Great Answers To Tough Questions At Work

Great Answers To Tough Questions

Why do authors write business books? And equally important, why do people read them? Michael Dodd clearly writes to share practical advice, and like most people, I am keen on any book where I can pick up tips that I can go out and use. Great Answers to Tough Questions at Work did it for me. Dodd is a journalist, and it shows. His instinct – unlike some egotistical authors I could name – is to make other people, concepts and war stories the hero of the piece.

He divides the book into developing skills and tools, and how to use them. Media training is invaluable, but it is pricey and not available to all.

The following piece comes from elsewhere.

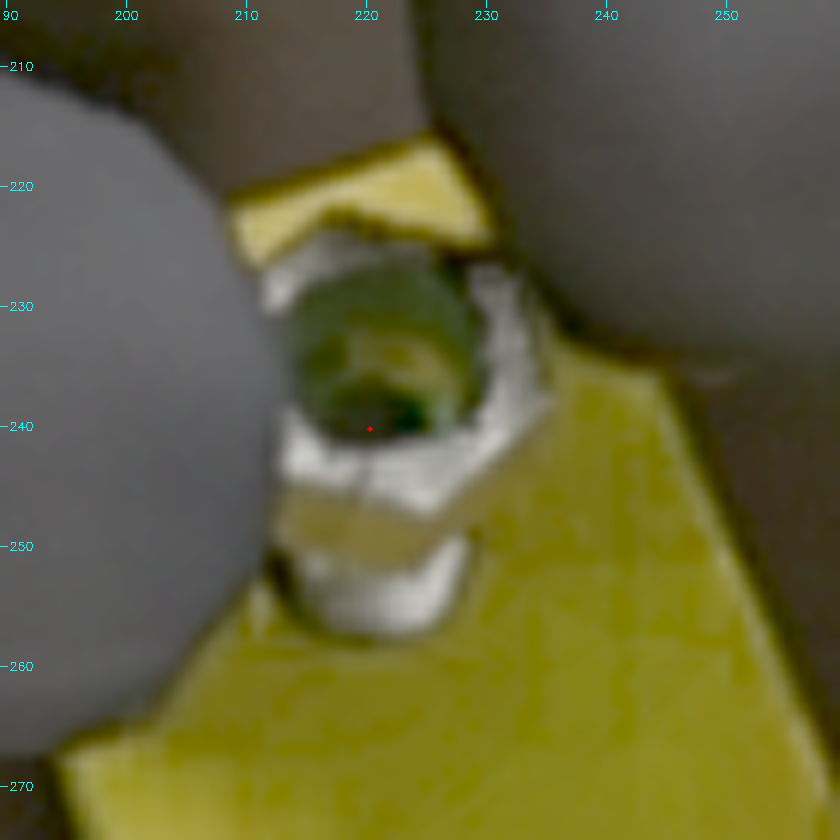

This book is a handy way to learn the basic principles – acknowledging (not ducking) the question, and bridging to the positive, before communicating what you really want to say and getting into storytelling and examples. If there has been a real disaster, the CARE acronym is good advice (Concern, promise Action, Reassure, go into an Example). As a big enthusiast for colleagues and clients learning the principles of profiling the personalities of the people they deal with, I enjoyed his chapter on ‘getting the right stuff to the right person’. I also applaud his insistence that we all need to see ourselves on video if we are serious about improving the way we come across.

Dodd is thorough. In Part 2 of the book he covers answering technique in a number of different and challenging situations: dealing with prospects, price negotiations, job interviews, tough questions from existing clients, as well as from your boss, and in presentations, events, meetings, and public grillings. It is good that ambitious business people now have an intelligent guide to answers. There have been a number of good books on questions – including Mike Marquardt’s excellent Leading with Questions: How Leaders Find the Right Solutions by Knowing What to Ask.

The only constructive criticism I would make of the Dodd book is that ‘you’ (his reader) is always addressed as an individual. So much of everyone’s working life is spent in teams. While leaders should lead from the front, followers (that is most of us) need to work together, sharing problems and deciding not just how we respond, but also who should tackle which aspect, including fronting up. An assumption that great answers will often come from joint decision making would have been realistic – and helpful. Nevertheless, buy the book would be my advice! It’s entertaining, well written and useful.